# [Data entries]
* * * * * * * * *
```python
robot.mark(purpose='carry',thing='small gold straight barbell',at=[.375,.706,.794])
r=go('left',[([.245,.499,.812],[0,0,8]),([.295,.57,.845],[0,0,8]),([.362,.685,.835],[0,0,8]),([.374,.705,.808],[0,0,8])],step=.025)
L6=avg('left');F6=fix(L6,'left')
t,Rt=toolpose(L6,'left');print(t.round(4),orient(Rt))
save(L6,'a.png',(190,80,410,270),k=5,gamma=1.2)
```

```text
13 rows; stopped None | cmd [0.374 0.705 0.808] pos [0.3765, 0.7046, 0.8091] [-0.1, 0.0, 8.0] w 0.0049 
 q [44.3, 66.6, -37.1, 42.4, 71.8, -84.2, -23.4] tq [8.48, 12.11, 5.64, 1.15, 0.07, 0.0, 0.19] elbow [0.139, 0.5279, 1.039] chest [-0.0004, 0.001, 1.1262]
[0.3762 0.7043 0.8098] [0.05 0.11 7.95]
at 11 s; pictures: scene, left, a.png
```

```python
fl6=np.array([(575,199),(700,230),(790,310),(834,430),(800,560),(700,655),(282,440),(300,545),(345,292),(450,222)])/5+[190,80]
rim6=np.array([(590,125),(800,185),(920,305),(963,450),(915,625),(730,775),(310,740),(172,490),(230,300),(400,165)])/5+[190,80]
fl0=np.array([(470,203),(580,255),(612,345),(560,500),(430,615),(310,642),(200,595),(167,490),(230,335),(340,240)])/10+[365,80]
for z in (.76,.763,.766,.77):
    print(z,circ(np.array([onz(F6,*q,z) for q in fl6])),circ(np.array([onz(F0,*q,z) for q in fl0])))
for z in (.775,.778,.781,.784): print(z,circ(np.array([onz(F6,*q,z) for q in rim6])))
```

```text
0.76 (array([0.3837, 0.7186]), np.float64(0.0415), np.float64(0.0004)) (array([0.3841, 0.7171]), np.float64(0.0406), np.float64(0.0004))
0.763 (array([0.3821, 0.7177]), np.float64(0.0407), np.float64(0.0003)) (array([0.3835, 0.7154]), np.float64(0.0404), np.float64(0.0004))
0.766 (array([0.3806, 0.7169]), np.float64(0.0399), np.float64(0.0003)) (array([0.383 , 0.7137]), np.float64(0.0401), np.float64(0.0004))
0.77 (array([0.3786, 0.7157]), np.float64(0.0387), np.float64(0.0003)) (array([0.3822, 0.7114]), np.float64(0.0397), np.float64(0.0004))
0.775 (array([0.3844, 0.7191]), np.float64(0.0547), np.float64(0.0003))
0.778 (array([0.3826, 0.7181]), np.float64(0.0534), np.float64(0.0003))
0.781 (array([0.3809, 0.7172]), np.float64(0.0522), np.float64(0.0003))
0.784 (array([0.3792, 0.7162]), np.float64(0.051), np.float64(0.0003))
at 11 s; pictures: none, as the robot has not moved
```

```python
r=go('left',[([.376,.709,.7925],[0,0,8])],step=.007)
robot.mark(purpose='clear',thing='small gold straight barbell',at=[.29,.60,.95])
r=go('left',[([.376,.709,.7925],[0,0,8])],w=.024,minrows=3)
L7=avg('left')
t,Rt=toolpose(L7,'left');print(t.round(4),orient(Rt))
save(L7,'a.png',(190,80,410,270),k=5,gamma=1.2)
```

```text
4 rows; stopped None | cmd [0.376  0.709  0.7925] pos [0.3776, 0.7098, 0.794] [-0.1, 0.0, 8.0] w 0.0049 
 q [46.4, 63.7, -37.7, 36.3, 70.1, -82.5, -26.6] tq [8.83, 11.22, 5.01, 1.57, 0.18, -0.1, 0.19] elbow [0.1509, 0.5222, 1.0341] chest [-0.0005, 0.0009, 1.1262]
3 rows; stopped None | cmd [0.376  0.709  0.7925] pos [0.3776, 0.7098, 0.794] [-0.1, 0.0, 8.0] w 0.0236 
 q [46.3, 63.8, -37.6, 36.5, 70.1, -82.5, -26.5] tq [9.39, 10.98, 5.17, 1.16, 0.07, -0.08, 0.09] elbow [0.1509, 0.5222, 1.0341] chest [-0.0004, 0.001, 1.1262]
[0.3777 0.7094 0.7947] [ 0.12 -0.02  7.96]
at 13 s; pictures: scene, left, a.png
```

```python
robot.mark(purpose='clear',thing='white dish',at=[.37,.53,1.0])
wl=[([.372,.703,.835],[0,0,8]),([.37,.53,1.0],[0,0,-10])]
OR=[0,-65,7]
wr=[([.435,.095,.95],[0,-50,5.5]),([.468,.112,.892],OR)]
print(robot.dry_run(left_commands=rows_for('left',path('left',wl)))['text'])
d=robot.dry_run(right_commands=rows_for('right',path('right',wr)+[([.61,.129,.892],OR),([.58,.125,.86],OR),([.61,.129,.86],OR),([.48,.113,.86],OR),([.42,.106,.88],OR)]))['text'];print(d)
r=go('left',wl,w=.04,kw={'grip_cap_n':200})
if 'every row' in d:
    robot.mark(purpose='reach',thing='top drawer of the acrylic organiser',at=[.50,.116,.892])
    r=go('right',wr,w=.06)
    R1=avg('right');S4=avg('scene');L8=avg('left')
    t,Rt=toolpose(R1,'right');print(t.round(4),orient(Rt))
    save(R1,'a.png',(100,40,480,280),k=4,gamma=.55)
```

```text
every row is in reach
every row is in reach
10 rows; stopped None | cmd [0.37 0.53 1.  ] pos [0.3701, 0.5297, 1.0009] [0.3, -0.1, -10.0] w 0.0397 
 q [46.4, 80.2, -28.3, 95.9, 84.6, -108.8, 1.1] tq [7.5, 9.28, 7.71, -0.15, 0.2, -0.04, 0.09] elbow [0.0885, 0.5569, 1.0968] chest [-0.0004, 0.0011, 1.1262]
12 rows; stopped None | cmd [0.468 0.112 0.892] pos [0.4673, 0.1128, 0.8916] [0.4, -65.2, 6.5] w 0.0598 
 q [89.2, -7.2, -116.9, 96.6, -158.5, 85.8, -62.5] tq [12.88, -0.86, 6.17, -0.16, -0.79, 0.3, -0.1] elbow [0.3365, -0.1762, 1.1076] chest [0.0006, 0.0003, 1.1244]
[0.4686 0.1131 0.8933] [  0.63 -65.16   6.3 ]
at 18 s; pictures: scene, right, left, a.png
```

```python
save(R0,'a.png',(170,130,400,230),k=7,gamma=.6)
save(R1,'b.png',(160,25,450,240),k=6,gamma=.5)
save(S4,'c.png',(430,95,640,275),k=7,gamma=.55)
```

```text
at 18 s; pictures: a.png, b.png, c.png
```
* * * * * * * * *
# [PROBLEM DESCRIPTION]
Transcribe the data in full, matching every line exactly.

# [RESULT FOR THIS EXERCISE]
```python
robot.mark(purpose='carry',thing='small gold straight barbell',at=[.375,.706,.794])
r=go('left',[([.245,.499,.812],[0,0,8]),([.295,.57,.845],[0,0,8]),([.362,.685,.835],[0,0,8]),([.374,.705,.808],[0,0,8])],step=.025)
L6=avg('left');F6=fix(L6,'left')
t,Rt=toolpose(L6,'left');print(t.round(4),orient(Rt))
save(L6,'a.png',(190,80,410,270),k=5,gamma=1.2)
```

```text
13 rows; stopped None | cmd [0.374 0.705 0.808] pos [0.3765, 0.7046, 0.8091] [-0.1, 0.0, 8.0] w 0.0049 
 q [44.3, 66.6, -37.1, 42.4, 71.8, -84.2, -23.4] tq [8.48, 12.11, 5.64, 1.15, 0.07, 0.0, 0.19] elbow [0.139, 0.5279, 1.039] chest [-0.0004, 0.001, 1.1262]
[0.3762 0.7043 0.8098] [0.05 0.11 7.95]
at 11 s; pictures: scene, left, a.png
```

```python
fl6=np.array([(575,199),(700,230),(790,310),(834,430),(800,560),(700,655),(282,440),(300,545),(345,292),(450,222)])/5+[190,80]
rim6=np.array([(590,125),(800,185),(920,305),(963,450),(915,625),(730,775),(310,740),(172,490),(230,300),(400,165)])/5+[190,80]
fl0=np.array([(470,203),(580,255),(612,345),(560,500),(430,615),(310,642),(200,595),(167,490),(230,335),(340,240)])/10+[365,80]
for z in (.76,.763,.766,.77):
    print(z,circ(np.array([onz(F6,*q,z) for q in fl6])),circ(np.array([onz(F0,*q,z) for q in fl0])))
for z in (.775,.778,.781,.784): print(z,circ(np.array([onz(F6,*q,z) for q in rim6])))
```

```text
0.76 (array([0.3837, 0.7186]), np.float64(0.0415), np.float64(0.0004)) (array([0.3841, 0.7171]), np.float64(0.0406), np.float64(0.0004))
0.763 (array([0.3821, 0.7177]), np.float64(0.0407), np.float64(0.0003)) (array([0.3835, 0.7154]), np.float64(0.0404), np.float64(0.0004))
0.766 (array([0.3806, 0.7169]), np.float64(0.0399), np.float64(0.0003)) (array([0.383 , 0.7137]), np.float64(0.0401), np.float64(0.0004))
0.77 (array([0.3786, 0.7157]), np.float64(0.0387), np.float64(0.0003)) (array([0.3822, 0.7114]), np.float64(0.0397), np.float64(0.0004))
0.775 (array([0.3844, 0.7191]), np.float64(0.0547), np.float64(0.0003))
0.778 (array([0.3826, 0.7181]), np.float64(0.0534), np.float64(0.0003))
0.781 (array([0.3809, 0.7172]), np.float64(0.0522), np.float64(0.0003))
0.784 (array([0.3792, 0.7162]), np.float64(0.051), np.float64(0.0003))
at 11 s; pictures: none, as the robot has not moved
```

```python
r=go('left',[([.376,.709,.7925],[0,0,8])],step=.007)
robot.mark(purpose='clear',thing='small gold straight barbell',at=[.29,.60,.95])
r=go('left',[([.376,.709,.7925],[0,0,8])],w=.024,minrows=3)
L7=avg('left')
t,Rt=toolpose(L7,'left');print(t.round(4),orient(Rt))
save(L7,'a.png',(190,80,410,270),k=5,gamma=1.2)
```

```text
4 rows; stopped None | cmd [0.376  0.709  0.7925] pos [0.3776, 0.7098, 0.794] [-0.1, 0.0, 8.0] w 0.0049 
 q [46.4, 63.7, -37.7, 36.3, 70.1, -82.5, -26.6] tq [8.83, 11.22, 5.01, 1.57, 0.18, -0.1, 0.19] elbow [0.1509, 0.5222, 1.0341] chest [-0.0005, 0.0009, 1.1262]
3 rows; stopped None | cmd [0.376  0.709  0.7925] pos [0.3776, 0.7098, 0.794] [-0.1, 0.0, 8.0] w 0.0236 
 q [46.3, 63.8, -37.6, 36.5, 70.1, -82.5, -26.5] tq [9.39, 10.98, 5.17, 1.16, 0.07, -0.08, 0.09] elbow [0.1509, 0.5222, 1.0341] chest [-0.0004, 0.001, 1.1262]
[0.3777 0.7094 0.7947] [ 0.12 -0.02  7.96]
at 13 s; pictures: scene, left, a.png
```

```python
robot.mark(purpose='clear',thing='white dish',at=[.37,.53,1.0])
wl=[([.372,.703,.835],[0,0,8]),([.37,.53,1.0],[0,0,-10])]
OR=[0,-65,7]
wr=[([.435,.095,.95],[0,-50,5.5]),([.468,.112,.892],OR)]
print(robot.dry_run(left_commands=rows_for('left',path('left',wl)))['text'])
d=robot.dry_run(right_commands=rows_for('right',path('right',wr)+[([.61,.129,.892],OR),([.58,.125,.86],OR),([.61,.129,.86],OR),([.48,.113,.86],OR),([.42,.106,.88],OR)]))['text'];print(d)
r=go('left',wl,w=.04,kw={'grip_cap_n':200})
if 'every row' in d:
    robot.mark(purpose='reach',thing='top drawer of the acrylic organiser',at=[.50,.116,.892])
    r=go('right',wr,w=.06)
    R1=avg('right');S4=avg('scene');L8=avg('left')
    t,Rt=toolpose(R1,'right');print(t.round(4),orient(Rt))
    save(R1,'a.png',(100,40,480,280),k=4,gamma=.55)
```

```text
every row is in reach
every row is in reach
10 rows; stopped None | cmd [0.37 0.53 1.  ] pos [0.3701, 0.5297, 1.0009] [0.3, -0.1, -10.0] w 0.0397 
 q [46.4, 80.2, -28.3, 95.9, 84.6, -108.8, 1.1] tq [7.5, 9.28, 7.71, -0.15, 0.2, -0.04, 0.09] elbow [0.0885, 0.5569, 1.0968] chest [-0.0004, 0.0011, 1.1262]
12 rows; stopped None | cmd [0.468 0.112 0.892] pos [0.4673, 0.1128, 0.8916] [0.4, -65.2, 6.5] w 0.0598 
 q [89.2, -7.2, -116.9, 96.6, -158.5, 85.8, -62.5] tq [12.88, -0.86, 6.17, -0.16, -0.79, 0.3, -0.1] elbow [0.3365, -0.1762, 1.1076] chest [0.0006, 0.0003, 1.1244]
[0.4686 0.1131 0.8933] [  0.63 -65.16   6.3 ]
at 18 s; pictures: scene, right, left, a.png
```

```python
save(R0,'a.png',(170,130,400,230),k=7,gamma=.6)
save(R1,'b.png',(160,25,450,240),k=6,gamma=.5)
save(S4,'c.png',(430,95,640,275),k=7,gamma=.55)
```

```text
at 18 s; pictures: a.png, b.png, c.png
```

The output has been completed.